Clay nodded his head slowly. Leaning into George’s hand.
"You were always, more than enough for me, Clay. You were my everything." George whispered.
"...C-can I h-hold you?" Clay asked sadly.
"Of course" George answered
That's how the rest of the evening went. Clay held George close and reassured himself that he was-no...he had been enough for George. That the insecurities screaming inside his head were wrong...and because he listened to them? He lost George.
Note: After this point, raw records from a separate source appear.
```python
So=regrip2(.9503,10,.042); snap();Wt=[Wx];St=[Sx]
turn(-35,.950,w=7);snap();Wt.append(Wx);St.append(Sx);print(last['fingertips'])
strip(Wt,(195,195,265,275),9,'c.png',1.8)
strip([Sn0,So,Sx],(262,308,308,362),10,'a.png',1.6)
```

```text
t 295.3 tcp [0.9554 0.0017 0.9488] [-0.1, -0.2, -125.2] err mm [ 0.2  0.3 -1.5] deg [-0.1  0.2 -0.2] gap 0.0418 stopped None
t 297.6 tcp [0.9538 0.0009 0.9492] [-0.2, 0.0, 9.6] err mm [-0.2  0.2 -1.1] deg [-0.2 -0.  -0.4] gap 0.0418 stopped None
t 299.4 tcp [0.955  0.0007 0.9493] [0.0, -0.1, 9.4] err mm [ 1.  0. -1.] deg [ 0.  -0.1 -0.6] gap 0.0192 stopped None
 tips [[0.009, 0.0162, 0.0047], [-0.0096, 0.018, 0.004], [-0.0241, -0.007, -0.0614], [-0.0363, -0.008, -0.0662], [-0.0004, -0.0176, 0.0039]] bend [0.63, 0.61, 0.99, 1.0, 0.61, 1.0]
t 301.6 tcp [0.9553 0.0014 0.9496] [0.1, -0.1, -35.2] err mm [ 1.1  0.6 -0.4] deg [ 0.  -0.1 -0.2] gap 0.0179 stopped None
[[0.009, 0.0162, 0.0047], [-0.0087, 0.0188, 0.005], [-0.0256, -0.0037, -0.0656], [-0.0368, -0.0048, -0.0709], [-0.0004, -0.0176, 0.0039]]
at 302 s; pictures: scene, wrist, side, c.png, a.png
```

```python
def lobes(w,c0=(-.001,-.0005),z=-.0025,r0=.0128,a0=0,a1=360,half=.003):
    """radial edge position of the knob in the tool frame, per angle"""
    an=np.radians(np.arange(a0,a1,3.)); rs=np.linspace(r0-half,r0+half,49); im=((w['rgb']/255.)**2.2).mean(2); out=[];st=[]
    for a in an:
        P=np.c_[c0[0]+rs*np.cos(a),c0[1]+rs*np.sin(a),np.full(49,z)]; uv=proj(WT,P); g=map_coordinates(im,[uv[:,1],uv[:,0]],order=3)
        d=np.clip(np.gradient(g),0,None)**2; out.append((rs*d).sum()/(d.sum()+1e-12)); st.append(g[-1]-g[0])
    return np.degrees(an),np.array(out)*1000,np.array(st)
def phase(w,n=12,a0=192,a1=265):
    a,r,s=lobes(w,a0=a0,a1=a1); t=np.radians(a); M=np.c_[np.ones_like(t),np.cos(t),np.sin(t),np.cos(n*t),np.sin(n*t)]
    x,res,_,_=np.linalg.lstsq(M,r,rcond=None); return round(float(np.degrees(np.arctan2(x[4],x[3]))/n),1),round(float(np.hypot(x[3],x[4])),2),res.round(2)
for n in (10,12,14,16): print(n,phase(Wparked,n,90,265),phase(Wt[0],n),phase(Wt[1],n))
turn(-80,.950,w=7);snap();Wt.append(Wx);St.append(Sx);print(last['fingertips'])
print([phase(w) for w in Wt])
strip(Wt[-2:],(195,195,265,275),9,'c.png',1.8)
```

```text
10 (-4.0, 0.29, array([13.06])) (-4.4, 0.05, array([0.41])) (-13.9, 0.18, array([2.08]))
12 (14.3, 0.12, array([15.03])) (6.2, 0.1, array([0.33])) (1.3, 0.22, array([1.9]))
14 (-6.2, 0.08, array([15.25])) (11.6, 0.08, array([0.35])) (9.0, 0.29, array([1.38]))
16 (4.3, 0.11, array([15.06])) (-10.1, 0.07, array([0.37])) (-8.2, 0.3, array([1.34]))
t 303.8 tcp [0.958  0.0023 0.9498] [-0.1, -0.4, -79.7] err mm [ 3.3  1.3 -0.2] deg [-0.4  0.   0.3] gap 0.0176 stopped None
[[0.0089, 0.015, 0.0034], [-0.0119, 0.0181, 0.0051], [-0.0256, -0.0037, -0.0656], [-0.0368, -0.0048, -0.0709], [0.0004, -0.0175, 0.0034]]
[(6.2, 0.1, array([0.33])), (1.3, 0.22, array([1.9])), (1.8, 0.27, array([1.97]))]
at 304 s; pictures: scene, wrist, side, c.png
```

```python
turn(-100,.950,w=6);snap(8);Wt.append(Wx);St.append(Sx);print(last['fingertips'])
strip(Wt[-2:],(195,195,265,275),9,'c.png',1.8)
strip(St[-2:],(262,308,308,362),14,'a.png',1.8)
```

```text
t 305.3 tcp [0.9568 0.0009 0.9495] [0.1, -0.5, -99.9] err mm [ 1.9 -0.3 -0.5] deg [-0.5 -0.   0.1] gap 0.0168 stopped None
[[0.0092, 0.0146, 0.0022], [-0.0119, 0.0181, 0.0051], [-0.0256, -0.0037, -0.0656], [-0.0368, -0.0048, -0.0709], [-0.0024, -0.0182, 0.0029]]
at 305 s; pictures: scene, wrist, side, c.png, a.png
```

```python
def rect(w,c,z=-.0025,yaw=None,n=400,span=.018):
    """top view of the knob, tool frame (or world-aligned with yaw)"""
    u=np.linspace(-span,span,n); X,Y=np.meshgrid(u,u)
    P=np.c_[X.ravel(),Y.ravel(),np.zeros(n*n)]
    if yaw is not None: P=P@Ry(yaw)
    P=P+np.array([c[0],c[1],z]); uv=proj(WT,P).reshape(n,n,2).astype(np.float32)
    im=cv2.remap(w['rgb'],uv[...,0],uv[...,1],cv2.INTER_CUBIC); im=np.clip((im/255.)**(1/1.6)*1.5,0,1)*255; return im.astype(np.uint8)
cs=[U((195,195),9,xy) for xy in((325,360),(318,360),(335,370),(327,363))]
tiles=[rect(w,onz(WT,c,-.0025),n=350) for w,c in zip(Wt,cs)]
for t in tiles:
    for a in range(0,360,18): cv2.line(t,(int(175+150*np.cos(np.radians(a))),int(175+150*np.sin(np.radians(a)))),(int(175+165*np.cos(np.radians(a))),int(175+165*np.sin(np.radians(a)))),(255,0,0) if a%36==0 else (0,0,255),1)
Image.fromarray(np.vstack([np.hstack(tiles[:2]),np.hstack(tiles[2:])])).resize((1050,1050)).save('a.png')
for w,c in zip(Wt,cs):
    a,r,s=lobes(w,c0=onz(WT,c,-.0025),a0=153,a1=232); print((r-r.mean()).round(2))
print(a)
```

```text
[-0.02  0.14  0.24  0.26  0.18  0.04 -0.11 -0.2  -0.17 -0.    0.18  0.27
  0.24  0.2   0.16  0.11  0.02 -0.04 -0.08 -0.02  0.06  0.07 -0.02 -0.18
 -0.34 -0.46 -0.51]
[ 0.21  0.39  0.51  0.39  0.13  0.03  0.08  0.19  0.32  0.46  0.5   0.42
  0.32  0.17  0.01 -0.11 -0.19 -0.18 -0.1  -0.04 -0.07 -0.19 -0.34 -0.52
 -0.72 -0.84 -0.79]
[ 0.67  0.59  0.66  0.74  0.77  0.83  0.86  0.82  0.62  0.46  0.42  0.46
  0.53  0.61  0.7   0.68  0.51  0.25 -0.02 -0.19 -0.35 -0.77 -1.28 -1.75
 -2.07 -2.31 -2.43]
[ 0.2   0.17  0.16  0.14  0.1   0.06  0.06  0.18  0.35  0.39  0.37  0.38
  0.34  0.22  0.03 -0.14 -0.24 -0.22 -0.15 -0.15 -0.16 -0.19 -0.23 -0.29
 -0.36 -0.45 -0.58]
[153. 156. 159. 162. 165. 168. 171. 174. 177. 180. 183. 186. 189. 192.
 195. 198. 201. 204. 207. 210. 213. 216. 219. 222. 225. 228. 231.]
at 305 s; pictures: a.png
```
Clay's mind started to spiral into what if's when Clay's phone lit up on the nightstand and his ringtone echoed in the hospital room.
Clay quickly and carefully took the phone from the stand, so he wouldn't wake up the sleeping omega in his arms.
Clay looked at the contact, smiled, and clicked 'answer'.
"Hey, man! How ar-"
"Don't you fucking start with me Clay! I was worried sick you bastard!" The voice yelled from the other side of the screen, making Clay wince.
"I'm sorry, Nick. I'm okay. I'm at the hospital at the moment."
The line was silent for a moment. And then-
"YOU’RE AT THE HOSPITAL!? WHY!?" Nick yelled
Clay chuckled at his antics "I was at the park with George when an Alpha tried to harass George, got into a fight, and how I'm here"
"Fuck, Clay...you scared this living shit out of me...Is George okay?" Nick exhaled loudly
"Yeah, he's okay."Clay said fondly and rubbed small circles into George's back.
"He's with you...right?" Nick asked
"Yeah..." Clay smiled
"Okay. That's good...Um...Clay?"
Nick spoke quietly
"yeah? wassup?" Clay shifted a little.
"Can you do me a favor?"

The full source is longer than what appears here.